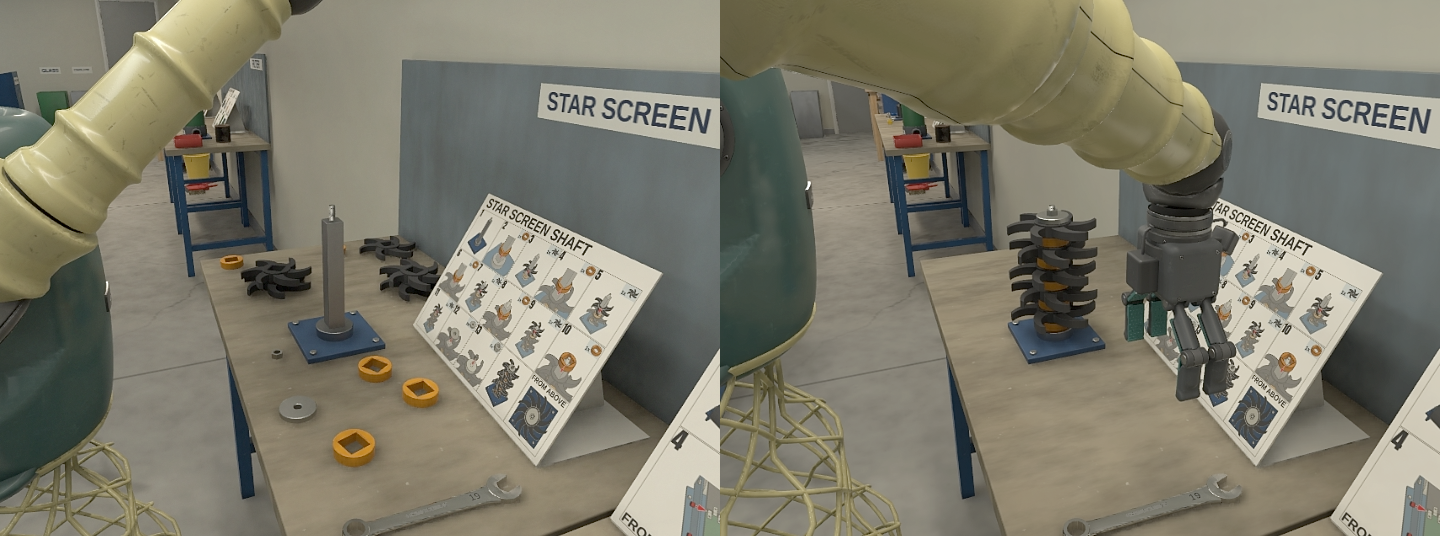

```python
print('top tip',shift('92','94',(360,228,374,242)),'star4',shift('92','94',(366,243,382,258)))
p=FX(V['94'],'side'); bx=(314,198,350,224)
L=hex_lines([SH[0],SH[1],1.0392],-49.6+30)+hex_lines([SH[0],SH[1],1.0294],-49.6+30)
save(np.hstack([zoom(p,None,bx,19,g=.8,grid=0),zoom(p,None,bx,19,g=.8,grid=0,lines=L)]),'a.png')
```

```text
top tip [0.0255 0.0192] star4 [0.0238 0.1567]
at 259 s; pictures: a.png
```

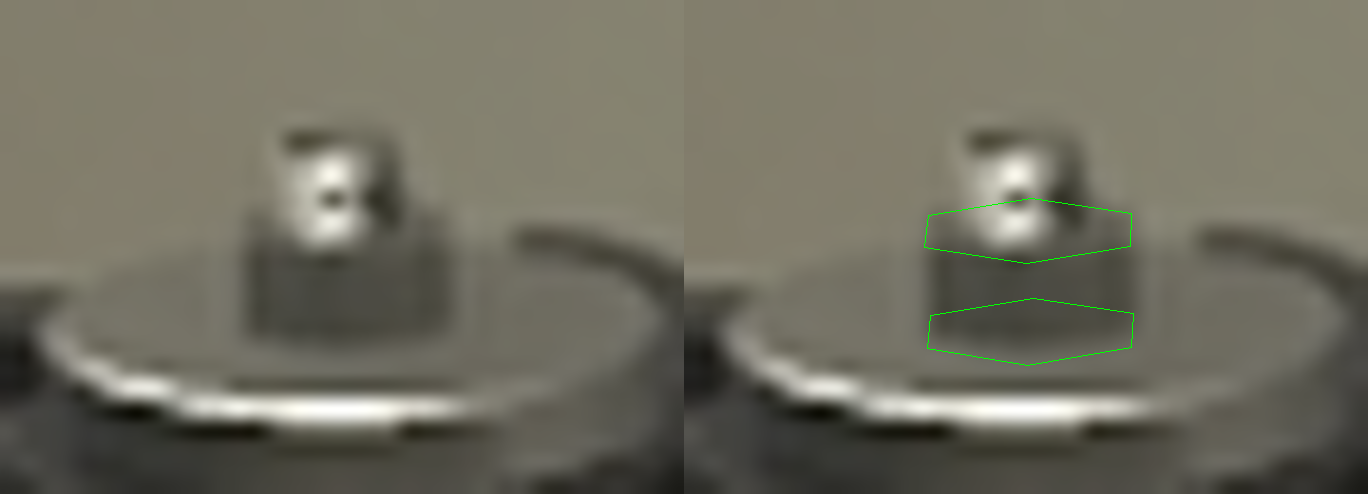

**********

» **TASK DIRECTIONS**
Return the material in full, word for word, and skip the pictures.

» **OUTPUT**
```python
print('top tip',shift('92','94',(360,228,374,242)),'star4',shift('92','94',(366,243,382,258)))
p=FX(V['94'],'side'); bx=(314,198,350,224)
L=hex_lines([SH[0],SH[1],1.0392],-49.6+30)+hex_lines([SH[0],SH[1],1.0294],-49.6+30)
save(np.hstack([zoom(p,None,bx,19,g=.8,grid=0),zoom(p,None,bx,19,g=.8,grid=0,lines=L)]),'a.png')
```

```text
top tip [0.0255 0.0192] star4 [0.0238 0.1567]
at 259 s; pictures: a.png
```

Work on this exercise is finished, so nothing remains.